La réponse russe est immédiate: le Kremlin fomente une insurrection téléguidée par ses services de renseignement dans le Donbass et annexe la Crimée dès le mois de mars. Le projet du pont est tout aussi immédiatement relancé, mais cette fois, la Russie ne s'embarrasse plus à demander son avis au gouvernement ukrainien.

Malgré les sanctions des États-Unis et de l'Union européenne qui visent les entreprises chargées du chantier, la Russie construira son pont vers un territoire qu'elle considère donc comme sien, envers et contre tous, seule. Ou presque: en 2018, les autorités des Pays-Bas ont ouvert une enquête sur plusieurs entreprises néerlandaises qui auraient participé à la construction du pont, en violation des sanctions imposées par l'UE.

Un barrage autant qu'un pont

Lorsque Poutine inaugure le pont, la Crimée, sous occupation russe, est isolée du reste du territoire ukrainien et manque d'approvisionnement en eau et en électricité. Tout en connectant la Crimée à la Russie afin de contourner les conséquences de l'annexion, et plus tard d'acheminer le matériel nécessaire à sa guerre d'agression, la construction du pont va lui permettre d'amputer l'Ukraine de ses droits dans la mer d'Azov.

En effet, la hauteur réduite du pont de Crimée, d'une trentaine de mètres, interdit physiquement le passage à bon nombre de navires, notamment ceux grâce auxquels l'Ukraine faisait transiter ses céréales et sa production sidérurgique vers la mer Noire depuis les ports de Marioupol et Berdiansk.
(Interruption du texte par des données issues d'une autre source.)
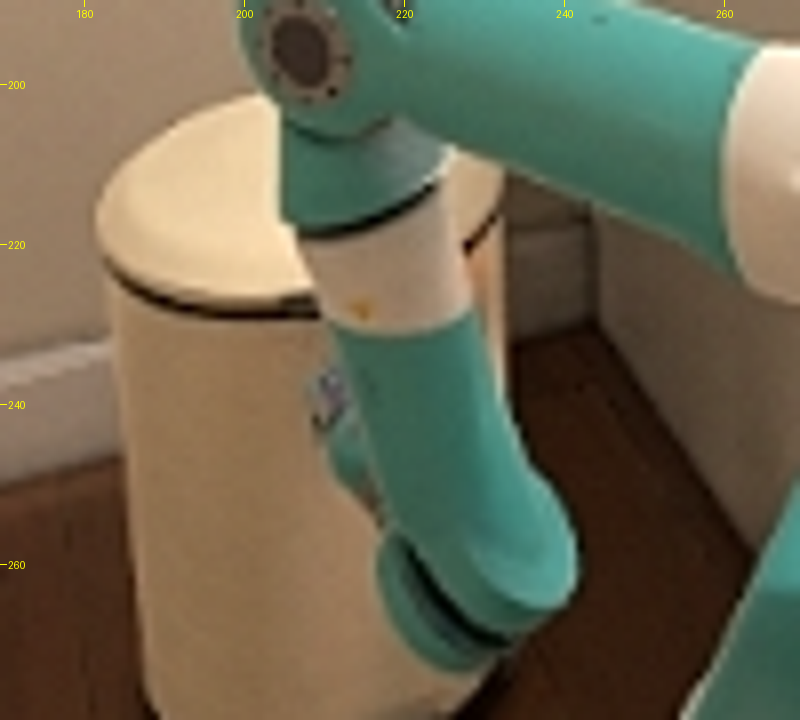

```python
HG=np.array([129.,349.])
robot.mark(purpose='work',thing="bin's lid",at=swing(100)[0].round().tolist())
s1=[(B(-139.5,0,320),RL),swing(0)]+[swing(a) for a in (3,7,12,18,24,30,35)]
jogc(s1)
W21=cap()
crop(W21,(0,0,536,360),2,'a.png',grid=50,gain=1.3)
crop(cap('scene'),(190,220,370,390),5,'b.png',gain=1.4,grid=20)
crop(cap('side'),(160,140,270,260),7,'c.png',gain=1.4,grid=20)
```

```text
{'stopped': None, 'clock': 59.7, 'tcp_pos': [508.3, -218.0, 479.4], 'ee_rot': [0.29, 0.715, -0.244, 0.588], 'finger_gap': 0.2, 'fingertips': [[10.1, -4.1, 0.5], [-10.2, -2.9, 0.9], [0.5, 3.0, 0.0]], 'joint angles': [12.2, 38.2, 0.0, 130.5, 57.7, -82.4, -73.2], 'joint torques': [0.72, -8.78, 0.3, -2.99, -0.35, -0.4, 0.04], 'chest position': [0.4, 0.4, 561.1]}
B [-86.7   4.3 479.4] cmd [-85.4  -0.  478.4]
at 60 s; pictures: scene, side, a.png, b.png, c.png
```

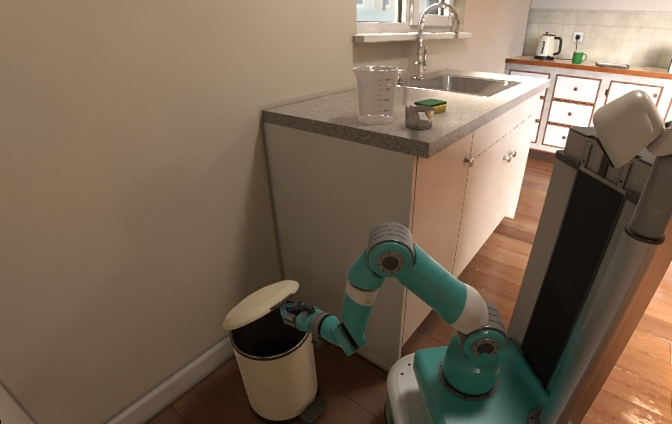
Quant aux navires suffisamment petits pour passer sous le pont, ils subissent des inspections systématiques de la part des autorités russes, ce qui perturbe encore un peu plus le commerce. Une forme de blocus jamais avoué: tout en prétendant réunir des «peuples frères», Poutine a en fait coupé la mer en deux, alors que 80% de la marine ukrainienne avait déjà été amputée en 2014 avec l'annexion de la Crimée.

Pourtant, l'Ukraine dispose toujours de droits en mer d'Azov, censée être gérée de manière «conjointe» avec la Russie depuis un accord signé en 2003 par Poutine lui-même. Mais quand le pont ne suffit pas à soumettre son voisin, le président russe, là encore, n'hésite pas à recourir à la force.
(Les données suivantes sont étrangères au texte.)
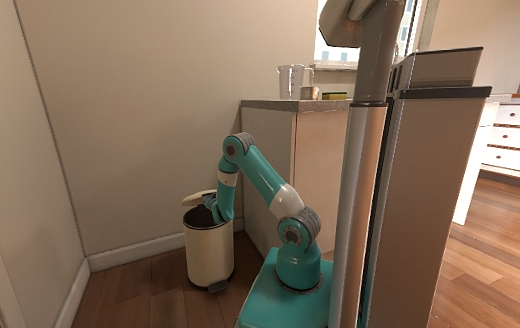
En novembre 2018, de violents accrochages entre les marines russe et ukrainienne ont eu lieu dans le détroit de Kertch. La Russie avait ouvert le feu sur trois navires partis d'Odessa pour escorter un remorqueur jusqu'à Marioupol avant de les capturer, équipages compris. Les Russes avaient même disposé un pétrolier sous les arches du pont en travers du détroit pour interdire tout passage entre la mer Noire et la mer d'Azov.

La jubilation des Ukrainiens après l'explosion sur le pont n'a donc rien d'étonnant. Depuis sa création, le pont de Crimée symbolise à lui seul l'agression russe de l'Ukraine par Vladimir Poutine, et son ambition impérialiste selon laquelle la Crimée aurait toujours été russe.

«Du point de vue de l'Ukraine, la Crimée est une péninsule. Du point de vue de la Russie, la Crimée est une île», résume Timothy Snyder, historien américain et spécialiste de l'Europe centrale. En août 2022, le conseiller à la présidence ukrainienne Mykhaïlo Podoliak avait déclaré: «Ce pont est une structure illégale et l'Ukraine n'a pas donné sa permission pour sa construction», appelant à son démantèlement, «volontairement ou non».